Signs that email is running your life and the addiction has taken over:

  1. You rely on email to dictate your daily workload and drive your ‘to do’ list
  2. You open your email browser more than 4 times per day
  3. Emails that you consider negative really disrupt your day or week
  4. You get anxious if you haven’t checked your email in a few hours
  5. You have an anxiety attack if you haven’t checked them in a whole day
  6. You experience a full nervous breakdown if you don’t access emails within 48 hours
  7. You start typing messages in the air cause your fingers start twitching when not on email – sort of like air guitar
  8. Don’t get me wrong, I love emails but the fact is many of us don’t have ‘em under control. Worse yet – they completely control us.
  9. Do you need to stop your bingeing on emails and take back control of your work calendar and your life?

Intelligent people realise that containing emails and managing them in batches (not addictively) allows them better business focus, better business productivity and outcomes, improved stress levels more mindful moments every day. Not to mention stacks of other great outcomes. We all want that right?

5 Steps to breaking the addiction

    1. Have email ‘windows’ in place – choose 3 times during the day that you open and respond to emails effectively and with intention. Use an app if you need; I hear some are available to block your email for set periods of time. If you need more than 3 times, choose 4 or 5.

    2. Don’t make email your first ‘go to’ task in the morning. Think about your day ahead and THEME it. Do any ‘big thinking’ tasks first ahead of those bitsy emails. Emails are lazy and better served for the afternoon.

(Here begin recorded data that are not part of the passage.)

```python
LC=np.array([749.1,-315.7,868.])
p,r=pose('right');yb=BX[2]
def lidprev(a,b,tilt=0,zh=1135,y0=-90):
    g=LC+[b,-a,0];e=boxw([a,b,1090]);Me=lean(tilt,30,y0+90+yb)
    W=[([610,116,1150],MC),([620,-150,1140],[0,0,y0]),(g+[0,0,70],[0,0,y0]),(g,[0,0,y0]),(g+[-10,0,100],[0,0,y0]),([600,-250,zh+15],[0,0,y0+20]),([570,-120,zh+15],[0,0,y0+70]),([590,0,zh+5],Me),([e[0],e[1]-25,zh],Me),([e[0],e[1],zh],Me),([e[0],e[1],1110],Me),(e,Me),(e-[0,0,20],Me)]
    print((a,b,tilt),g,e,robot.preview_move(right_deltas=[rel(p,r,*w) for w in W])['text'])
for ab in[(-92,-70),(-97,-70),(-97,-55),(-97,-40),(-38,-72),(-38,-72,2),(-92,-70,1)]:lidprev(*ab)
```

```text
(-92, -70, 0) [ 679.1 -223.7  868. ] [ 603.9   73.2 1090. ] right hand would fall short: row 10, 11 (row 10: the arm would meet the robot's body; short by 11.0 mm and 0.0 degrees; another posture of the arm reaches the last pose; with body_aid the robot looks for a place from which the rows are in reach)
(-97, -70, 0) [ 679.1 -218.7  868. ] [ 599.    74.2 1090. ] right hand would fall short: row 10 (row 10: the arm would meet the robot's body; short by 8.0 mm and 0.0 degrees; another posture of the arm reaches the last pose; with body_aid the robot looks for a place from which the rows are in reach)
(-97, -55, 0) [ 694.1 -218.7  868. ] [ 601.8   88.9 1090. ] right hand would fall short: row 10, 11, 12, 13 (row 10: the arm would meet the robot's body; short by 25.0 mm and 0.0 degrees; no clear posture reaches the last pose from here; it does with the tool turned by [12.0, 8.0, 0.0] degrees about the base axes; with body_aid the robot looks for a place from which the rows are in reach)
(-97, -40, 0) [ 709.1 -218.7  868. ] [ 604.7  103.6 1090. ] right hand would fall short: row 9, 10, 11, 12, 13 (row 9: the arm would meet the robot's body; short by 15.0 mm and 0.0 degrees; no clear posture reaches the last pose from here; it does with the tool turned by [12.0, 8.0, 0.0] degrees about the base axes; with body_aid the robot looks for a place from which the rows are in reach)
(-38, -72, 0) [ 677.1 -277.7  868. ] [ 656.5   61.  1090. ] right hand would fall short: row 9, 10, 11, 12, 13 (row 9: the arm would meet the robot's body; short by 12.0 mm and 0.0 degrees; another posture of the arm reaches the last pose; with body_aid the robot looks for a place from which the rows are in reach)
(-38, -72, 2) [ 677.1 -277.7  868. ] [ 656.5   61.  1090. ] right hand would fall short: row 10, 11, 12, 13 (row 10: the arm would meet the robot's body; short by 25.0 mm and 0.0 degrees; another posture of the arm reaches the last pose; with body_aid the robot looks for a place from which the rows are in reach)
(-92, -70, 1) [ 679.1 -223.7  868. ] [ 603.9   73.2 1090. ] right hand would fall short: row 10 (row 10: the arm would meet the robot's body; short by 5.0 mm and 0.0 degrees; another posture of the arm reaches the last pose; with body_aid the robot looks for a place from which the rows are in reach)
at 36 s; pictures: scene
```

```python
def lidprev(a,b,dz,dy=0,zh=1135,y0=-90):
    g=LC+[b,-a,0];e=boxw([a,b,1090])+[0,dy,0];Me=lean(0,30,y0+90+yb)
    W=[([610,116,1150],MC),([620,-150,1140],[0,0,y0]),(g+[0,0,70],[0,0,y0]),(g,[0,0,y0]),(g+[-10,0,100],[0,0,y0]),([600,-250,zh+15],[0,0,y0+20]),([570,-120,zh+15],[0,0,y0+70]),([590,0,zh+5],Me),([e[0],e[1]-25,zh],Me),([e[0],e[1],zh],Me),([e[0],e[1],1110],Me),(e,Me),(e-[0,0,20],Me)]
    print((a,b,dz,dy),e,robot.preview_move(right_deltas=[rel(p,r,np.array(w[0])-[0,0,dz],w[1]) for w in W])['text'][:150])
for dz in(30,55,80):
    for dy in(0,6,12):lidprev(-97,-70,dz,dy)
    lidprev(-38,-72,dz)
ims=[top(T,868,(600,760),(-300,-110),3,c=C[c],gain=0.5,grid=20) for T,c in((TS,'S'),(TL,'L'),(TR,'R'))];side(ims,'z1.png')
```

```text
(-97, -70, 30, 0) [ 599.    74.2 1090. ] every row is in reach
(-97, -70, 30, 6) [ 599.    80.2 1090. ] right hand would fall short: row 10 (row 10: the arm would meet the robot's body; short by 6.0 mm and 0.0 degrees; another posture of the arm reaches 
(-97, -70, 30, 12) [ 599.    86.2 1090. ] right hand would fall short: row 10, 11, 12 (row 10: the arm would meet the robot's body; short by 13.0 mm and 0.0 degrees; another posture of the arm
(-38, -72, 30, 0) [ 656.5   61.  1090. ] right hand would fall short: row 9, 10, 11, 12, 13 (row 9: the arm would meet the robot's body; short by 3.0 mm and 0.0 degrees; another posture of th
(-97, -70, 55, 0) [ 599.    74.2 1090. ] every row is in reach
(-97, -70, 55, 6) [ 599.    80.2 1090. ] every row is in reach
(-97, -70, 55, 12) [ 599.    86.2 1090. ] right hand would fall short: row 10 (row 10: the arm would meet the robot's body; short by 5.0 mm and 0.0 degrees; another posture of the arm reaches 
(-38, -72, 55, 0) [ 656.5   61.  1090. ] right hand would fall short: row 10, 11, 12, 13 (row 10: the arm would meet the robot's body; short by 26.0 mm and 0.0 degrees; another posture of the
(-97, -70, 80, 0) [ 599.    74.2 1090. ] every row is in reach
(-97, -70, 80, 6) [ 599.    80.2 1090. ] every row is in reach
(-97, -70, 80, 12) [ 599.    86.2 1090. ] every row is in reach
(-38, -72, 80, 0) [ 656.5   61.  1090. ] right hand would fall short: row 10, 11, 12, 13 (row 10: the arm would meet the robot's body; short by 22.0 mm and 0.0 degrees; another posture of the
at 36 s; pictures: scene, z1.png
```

    3. Plan some times during your working day where you have notepad, a pen and some dreamy thoughts to explore. Try getting outside or away from your desk and feel the freedom away from that email device. We think better when we aren’t sitting at a desk and laptop. It is a big psychological shift you need to commit to so you can break the addiction and start to really feel the improved energy you get when email doesn’t run your day.

    4. Make it a game; see if you can improve your opening email times every week. If last week you opened email 10 times per day, try beating the score and making it 9!

    5. Explore what you really want to achieve in your career or work and decide whether you need the additional 1 – 2 hours every day you waste on reading and rechecking emails. Also – have an agreed turnaround time in your head. Training other people that you don’t read emails every hour (on the hour) is critical to take the pressure off.

Enjoy finding your inner Zen in the email addicted world we live in.